In the latter exclusion, “your work” would only be the installation of the vents, not the construction of the building 15 years ago. It seems that neither j(5) and j(6) can apply because the property damage was not to that particular part. Instead, damage was to the insulation and ceiling tiles, which were not the particular part that was addressed by the contractors.

If the property damage took place after the vents had been installed, then the vent installation is within the products-completed operations hazard. While the entire building may be the contractor’s work from 15 years ago, it would be more reasonable to consider “your work” as the actual job just finished—the installation of the vents. It would be helpful to make this point with a work or documentation that shows the scope of the work.

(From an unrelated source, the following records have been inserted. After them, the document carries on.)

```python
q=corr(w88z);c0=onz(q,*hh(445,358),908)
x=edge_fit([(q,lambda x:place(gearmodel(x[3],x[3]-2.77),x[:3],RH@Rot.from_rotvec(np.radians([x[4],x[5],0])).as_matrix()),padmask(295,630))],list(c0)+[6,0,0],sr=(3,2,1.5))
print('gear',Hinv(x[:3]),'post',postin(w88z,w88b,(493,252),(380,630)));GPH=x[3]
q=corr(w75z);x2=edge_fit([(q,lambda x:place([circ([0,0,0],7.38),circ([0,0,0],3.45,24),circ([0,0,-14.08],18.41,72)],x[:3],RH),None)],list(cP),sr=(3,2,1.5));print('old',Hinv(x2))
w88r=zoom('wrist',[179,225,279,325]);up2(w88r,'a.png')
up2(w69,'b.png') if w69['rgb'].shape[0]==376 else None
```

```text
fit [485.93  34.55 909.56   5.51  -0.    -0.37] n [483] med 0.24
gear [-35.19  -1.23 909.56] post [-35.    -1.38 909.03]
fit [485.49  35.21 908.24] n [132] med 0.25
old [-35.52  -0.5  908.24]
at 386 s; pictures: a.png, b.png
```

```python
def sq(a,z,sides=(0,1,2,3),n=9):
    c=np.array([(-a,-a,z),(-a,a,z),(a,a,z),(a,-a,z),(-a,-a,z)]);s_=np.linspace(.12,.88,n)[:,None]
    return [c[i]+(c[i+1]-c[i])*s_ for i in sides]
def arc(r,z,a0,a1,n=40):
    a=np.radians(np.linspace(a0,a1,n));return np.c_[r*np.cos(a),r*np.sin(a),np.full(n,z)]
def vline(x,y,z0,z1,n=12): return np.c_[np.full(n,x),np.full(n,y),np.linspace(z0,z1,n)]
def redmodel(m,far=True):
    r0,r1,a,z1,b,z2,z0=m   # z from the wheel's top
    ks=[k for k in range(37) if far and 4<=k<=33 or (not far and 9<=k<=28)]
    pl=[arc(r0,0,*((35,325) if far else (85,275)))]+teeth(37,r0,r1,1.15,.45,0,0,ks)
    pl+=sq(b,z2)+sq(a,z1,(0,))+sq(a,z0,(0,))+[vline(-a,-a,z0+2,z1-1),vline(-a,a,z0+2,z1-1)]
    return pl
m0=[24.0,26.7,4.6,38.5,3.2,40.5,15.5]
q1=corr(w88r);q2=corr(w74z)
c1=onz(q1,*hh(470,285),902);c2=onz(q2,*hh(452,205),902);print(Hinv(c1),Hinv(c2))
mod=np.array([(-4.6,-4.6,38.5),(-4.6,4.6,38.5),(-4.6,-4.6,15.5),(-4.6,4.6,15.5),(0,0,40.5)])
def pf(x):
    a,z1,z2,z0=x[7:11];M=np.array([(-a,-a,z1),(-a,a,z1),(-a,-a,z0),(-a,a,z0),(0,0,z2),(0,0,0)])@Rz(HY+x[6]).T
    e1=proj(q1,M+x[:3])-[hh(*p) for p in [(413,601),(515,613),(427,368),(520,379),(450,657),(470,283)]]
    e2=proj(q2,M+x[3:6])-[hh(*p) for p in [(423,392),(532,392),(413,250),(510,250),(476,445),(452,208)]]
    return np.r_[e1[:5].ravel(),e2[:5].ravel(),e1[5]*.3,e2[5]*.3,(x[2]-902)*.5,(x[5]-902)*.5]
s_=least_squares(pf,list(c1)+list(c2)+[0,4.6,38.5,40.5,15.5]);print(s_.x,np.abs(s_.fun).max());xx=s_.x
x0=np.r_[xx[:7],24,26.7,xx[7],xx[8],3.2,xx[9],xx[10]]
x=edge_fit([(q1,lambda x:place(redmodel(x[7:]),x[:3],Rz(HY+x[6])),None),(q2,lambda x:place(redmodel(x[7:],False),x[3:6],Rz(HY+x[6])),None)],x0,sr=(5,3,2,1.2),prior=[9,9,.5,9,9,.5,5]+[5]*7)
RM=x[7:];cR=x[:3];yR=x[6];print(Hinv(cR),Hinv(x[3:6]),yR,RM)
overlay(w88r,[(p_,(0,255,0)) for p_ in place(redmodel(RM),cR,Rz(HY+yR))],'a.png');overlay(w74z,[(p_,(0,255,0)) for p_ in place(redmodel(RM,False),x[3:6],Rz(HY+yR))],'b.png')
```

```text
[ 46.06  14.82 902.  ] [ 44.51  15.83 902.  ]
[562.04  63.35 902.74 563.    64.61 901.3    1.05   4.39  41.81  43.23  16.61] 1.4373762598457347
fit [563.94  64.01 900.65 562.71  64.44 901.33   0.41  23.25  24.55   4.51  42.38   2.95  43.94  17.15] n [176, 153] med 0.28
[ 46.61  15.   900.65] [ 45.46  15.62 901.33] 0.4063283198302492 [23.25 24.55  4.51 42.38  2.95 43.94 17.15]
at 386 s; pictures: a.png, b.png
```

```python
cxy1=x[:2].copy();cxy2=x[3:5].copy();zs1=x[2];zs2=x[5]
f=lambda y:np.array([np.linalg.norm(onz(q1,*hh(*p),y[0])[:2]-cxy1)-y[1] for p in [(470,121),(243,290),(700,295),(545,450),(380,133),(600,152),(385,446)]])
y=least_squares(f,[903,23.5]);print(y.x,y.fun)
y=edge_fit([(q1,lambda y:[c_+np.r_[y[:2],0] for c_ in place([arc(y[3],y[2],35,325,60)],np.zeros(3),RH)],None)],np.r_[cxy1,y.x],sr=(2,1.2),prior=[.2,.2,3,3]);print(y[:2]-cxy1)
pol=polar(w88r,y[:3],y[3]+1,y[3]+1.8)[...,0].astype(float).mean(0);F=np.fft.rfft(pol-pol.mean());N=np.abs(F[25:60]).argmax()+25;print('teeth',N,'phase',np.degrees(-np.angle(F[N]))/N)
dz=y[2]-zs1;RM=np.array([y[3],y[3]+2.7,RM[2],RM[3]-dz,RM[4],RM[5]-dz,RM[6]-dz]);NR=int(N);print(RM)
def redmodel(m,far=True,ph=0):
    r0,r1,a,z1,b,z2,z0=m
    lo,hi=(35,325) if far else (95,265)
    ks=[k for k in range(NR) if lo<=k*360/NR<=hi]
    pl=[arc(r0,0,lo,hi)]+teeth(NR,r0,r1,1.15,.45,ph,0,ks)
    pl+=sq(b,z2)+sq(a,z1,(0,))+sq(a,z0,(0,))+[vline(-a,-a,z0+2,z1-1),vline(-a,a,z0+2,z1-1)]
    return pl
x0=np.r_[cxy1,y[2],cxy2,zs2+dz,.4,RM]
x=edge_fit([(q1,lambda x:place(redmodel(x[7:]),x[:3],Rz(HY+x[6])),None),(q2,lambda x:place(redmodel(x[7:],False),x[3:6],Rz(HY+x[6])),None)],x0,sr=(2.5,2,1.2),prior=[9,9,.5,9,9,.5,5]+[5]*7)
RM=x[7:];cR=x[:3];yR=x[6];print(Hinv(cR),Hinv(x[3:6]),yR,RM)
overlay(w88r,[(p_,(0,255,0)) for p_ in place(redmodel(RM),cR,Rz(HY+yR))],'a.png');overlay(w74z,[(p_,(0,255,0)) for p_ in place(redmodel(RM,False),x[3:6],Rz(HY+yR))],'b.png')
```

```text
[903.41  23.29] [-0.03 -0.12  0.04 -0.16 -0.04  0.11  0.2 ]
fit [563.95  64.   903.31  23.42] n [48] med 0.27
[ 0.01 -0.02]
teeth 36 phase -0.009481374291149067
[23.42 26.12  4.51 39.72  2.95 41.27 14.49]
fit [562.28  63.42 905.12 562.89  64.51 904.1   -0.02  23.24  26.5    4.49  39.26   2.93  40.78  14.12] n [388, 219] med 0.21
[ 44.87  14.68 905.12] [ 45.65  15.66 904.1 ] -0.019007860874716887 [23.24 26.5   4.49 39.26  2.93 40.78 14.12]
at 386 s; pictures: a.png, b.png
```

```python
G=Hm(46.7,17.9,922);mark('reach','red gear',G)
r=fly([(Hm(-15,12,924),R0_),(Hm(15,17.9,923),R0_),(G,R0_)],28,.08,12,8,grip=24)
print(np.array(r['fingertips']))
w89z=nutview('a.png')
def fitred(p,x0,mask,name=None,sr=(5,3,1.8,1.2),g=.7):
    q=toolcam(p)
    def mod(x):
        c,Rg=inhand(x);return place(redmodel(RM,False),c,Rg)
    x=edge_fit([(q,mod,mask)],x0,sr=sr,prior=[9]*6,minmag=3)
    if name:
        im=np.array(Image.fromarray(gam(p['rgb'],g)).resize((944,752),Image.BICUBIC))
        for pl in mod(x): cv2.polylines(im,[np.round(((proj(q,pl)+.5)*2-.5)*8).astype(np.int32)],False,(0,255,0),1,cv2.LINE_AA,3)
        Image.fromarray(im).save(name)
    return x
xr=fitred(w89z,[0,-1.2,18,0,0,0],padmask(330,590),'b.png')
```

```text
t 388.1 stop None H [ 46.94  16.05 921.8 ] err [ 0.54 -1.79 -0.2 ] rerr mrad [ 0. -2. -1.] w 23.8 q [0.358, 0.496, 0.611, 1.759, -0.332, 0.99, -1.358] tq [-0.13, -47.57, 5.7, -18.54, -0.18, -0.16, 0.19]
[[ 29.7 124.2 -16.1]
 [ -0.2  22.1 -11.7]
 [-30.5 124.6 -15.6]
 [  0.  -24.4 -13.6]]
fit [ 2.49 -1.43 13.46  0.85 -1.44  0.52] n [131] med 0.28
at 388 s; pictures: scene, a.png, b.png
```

Thus, to be excluded, the property damage must be to “your work”—which would be the vent installation—and it must arise out of it (again the vent installation). The fact that the contactor happened to have built the building should have no bearing on the matter. The intent of the your work exclusion is to avoid paying damages for work that damages itself, which is not what happened here.

This is similar to a homeowners claim question that Big “I” Virtual University experts fielded a few years ago.

The homeowners found a great deal on some used office furniture that they used to furnish their house. Following a loss, the adjuster tried to use the business property sublimit, which applied to property used “at any time for any business purpose.” His logic was that there was no time limit and the property was once used by a business.

The same argument could be made for any furniture—since it was sold by a business, one could say it had been used for a business purpose. In this case, a separation of years since the original work had been performed should be enough, so it’s rather silly that someone would try to impose the exclusion for this.